Three taxpayers have been successful before NSW Court of Appeal in a matter concerning additional mortgage duty.
In an earlier decision, the NSW Supreme Court had in part upheld a decision of the Commissioner that additional mortgage duty was payable by the taxpayers on a deed of variation under which the time for payment by them of the purchase price for certain loan notes was extended. The Supreme Court held that mortgage duty was payable on the deed of variation but held the Commissioner had erred in including capitalised interest in the sum on which mortgage duty was assessed. Accordingly, the Supreme Court had remitted the matter to the Commissioner for reassessment in accordance with its decision.
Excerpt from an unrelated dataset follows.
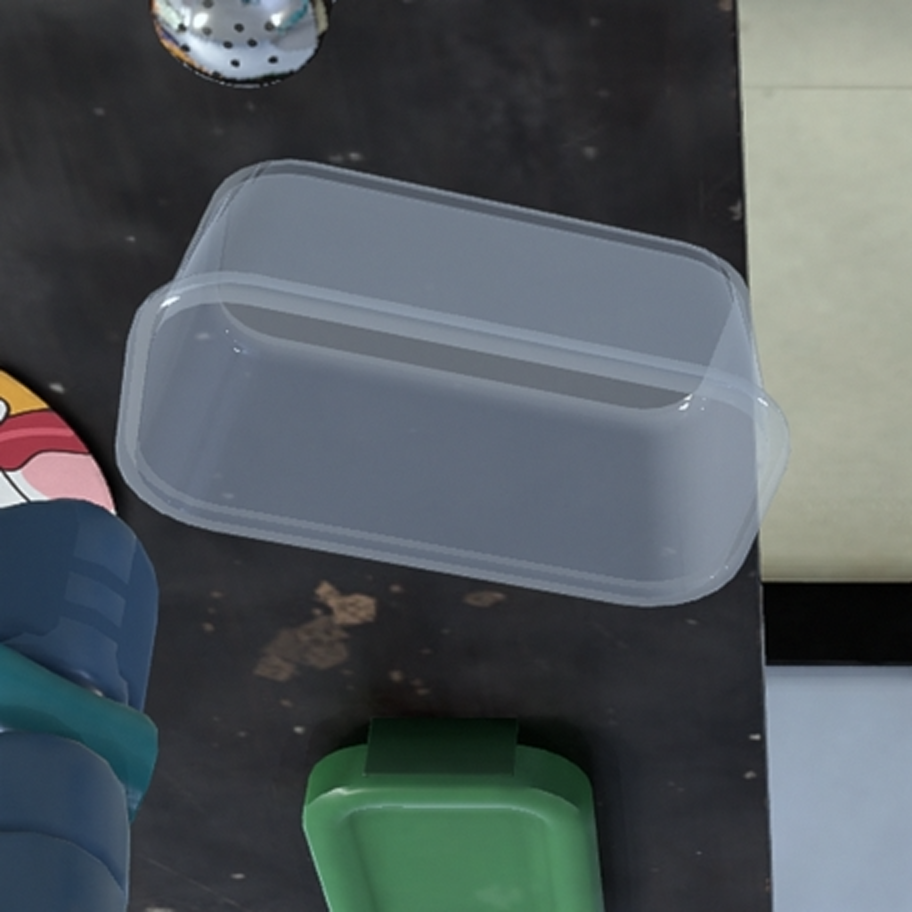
Before the Court of Appeal, the taxpayers contended the primary judge had erred in concluding that additional mortgage duty was payable, in essence because, even if the extension of time for payment of the purchase price amounted to a “forbearance”, it was one that did not involve the provision or obtaining of funds to or by the taxpayers and hence was not an “advance” within the meaning of the relevant mortgage duty provisions.
In a cross-appeal, the Commissioner argued the primary judge had erred in concluding that capitalised interest should not have been included in the calculation of additional mortgage duty.
In unanimous decision, the Court of Appeal held the primary judge had erred in holding that the 2009 deed of variation was liable to additional mortgage duty as an advance within the definition in s 206(a)(iii) of the Duties Act 1997 (NSW). It also dismissed the Commissioner’s cross-appeal.
(Note that mortgage duty has been abolished since 1 July 2012.)
(Bondi Beachside Pty Ltd & Ors v Chief Comr of State Revenue  NSWCA 6, NSW Court of Appeal, Bathurst CJ, Ward JA, Tobias AJA, 7 February 2014.)